- Theatrical release poster
- Directed by: Lexi Alexander
- Screenplay by: Lexi Alexander; Dougie Brimson; Josh Shelov;
- Story by: Lexi Alexander; Dougie Brimson;
- Produced by: Donald Zuckerman; Gigi Pritzker; Deborah Del Prete;
- Starring: Elijah Wood; Charlie Hunnam; Claire Forlani; Marc Warren; Leo Gregory;
- Cinematography: Alexander Buono
- Edited by: Paul Trejo
- Music by: Christopher Franke
- Production company: OddLot Entertainment
- Distributed by: Universal Pictures (through United International Pictures, United Kingdom); Freestyle Releasing (United States); Senator International (International);
- Release date: 9 September 2005 (United Kingdom);
- Running time: 109 minutes
- Countries: United Kingdom; United States;
- Language: English
- Box office: $4.3 million

= Green Street (film) =

2005 British-American crime drama film

Green Street Hooligans (also known as Green Street and Hooligans) is a 2005 crime drama film about football hooliganism in the United Kingdom. The film is directed by Lexi Alexander and stars Elijah Wood, Charlie Hunnam, Claire Forlani, Marc Warren, and Leo Gregory.

Two sequels followed in the form of direct-to-video releases. The first, Green Street 2: Stand Your Ground, was released on various dates around the world between March 2009 to July 2010. The second, Green Street 3: Never Back Down, was released in the UK on 21 October 2013.

==Plot==
Matt Buckner, an American college student studying journalism, is expelled from Harvard University after cocaine is discovered in his room. Though it belongs to his roommate Jeremy, Matt is afraid to speak up because Jeremy comes from a powerful family and is offered $10,000 for taking the blame.

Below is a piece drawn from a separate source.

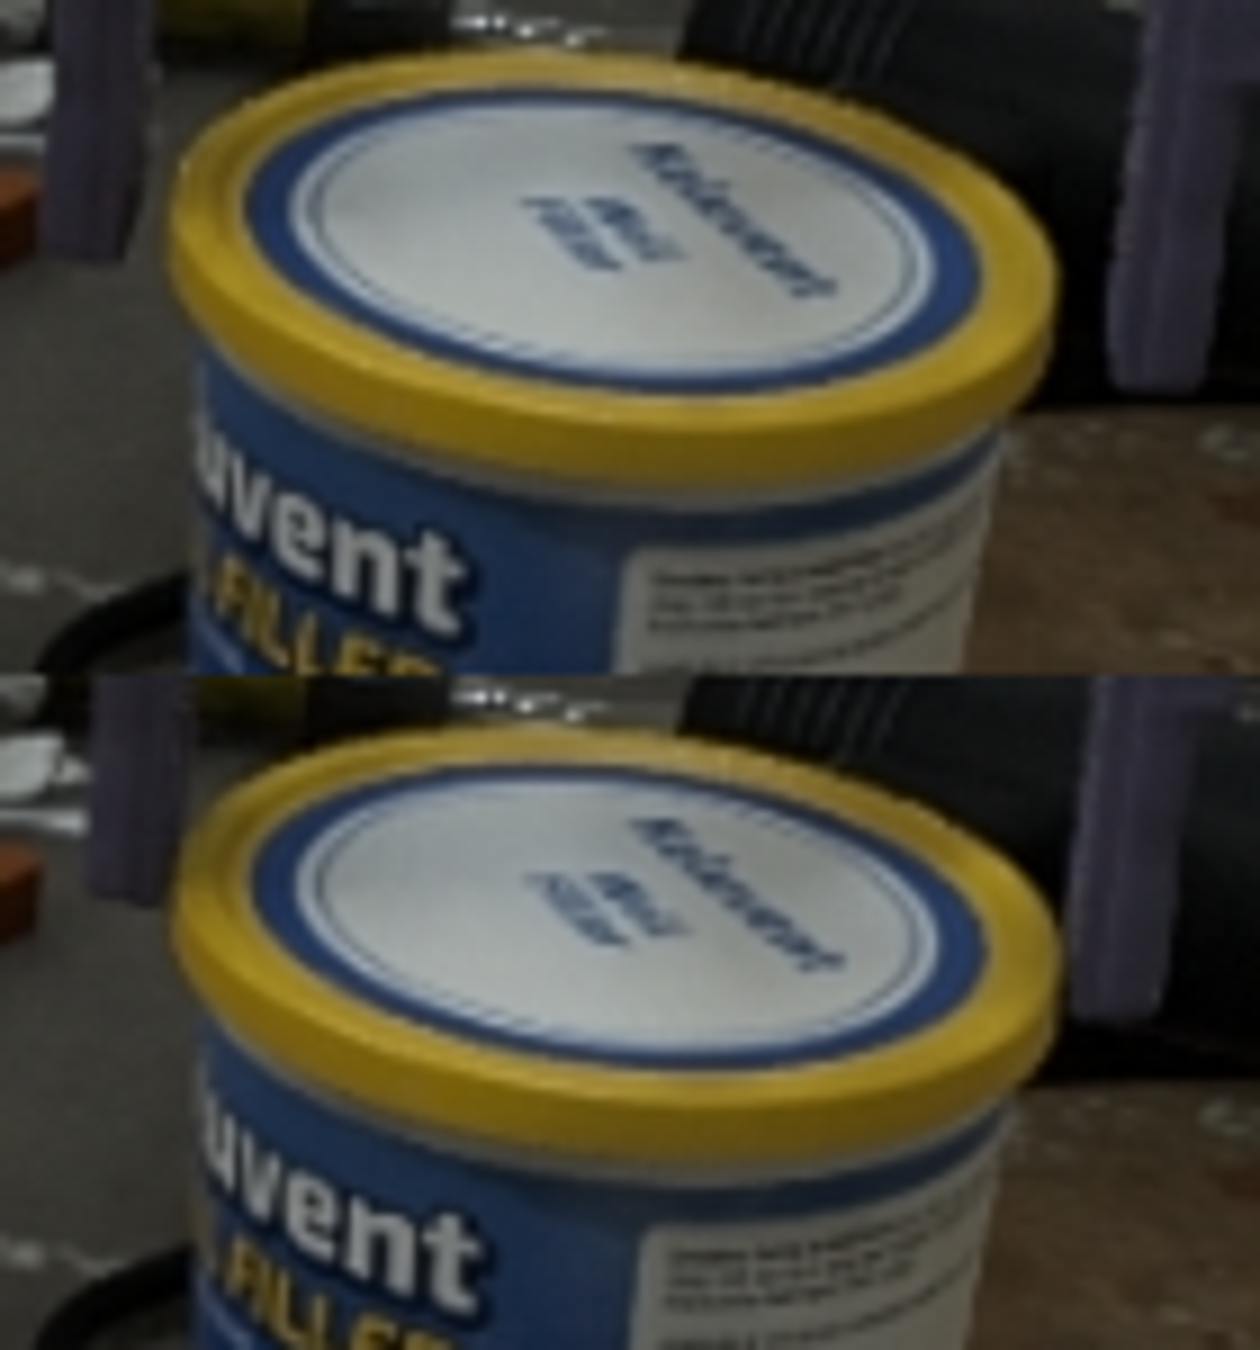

Matt reluctantly accepts the money and uses it to visit his sister Shannon, her husband Steve, and their son Ben in London.

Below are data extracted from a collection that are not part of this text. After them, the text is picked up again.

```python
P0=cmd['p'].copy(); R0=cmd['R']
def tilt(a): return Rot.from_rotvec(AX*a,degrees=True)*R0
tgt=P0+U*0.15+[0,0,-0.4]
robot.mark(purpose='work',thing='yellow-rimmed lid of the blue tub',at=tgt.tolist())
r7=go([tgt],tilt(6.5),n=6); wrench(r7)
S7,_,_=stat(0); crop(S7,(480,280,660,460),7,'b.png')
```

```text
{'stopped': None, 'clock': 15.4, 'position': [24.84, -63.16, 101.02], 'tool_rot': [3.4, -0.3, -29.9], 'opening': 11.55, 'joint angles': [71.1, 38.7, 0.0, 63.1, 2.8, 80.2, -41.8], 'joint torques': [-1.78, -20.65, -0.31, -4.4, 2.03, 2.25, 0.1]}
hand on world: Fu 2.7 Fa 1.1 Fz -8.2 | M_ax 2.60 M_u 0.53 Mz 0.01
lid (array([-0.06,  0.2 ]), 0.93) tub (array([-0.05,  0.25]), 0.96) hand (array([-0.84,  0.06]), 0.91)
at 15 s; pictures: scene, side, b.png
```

There, Matt meets Steve's younger brother Pete Dunham, a school teacher and football coach who leads the local football hooligan firm – Green Street Elite (GSE). Steve asks Pete to take Matt to a football match. Though Pete is reluctant to take a "Yank" to a football match, he decides to take Matt to the game, thinking he might "learn something."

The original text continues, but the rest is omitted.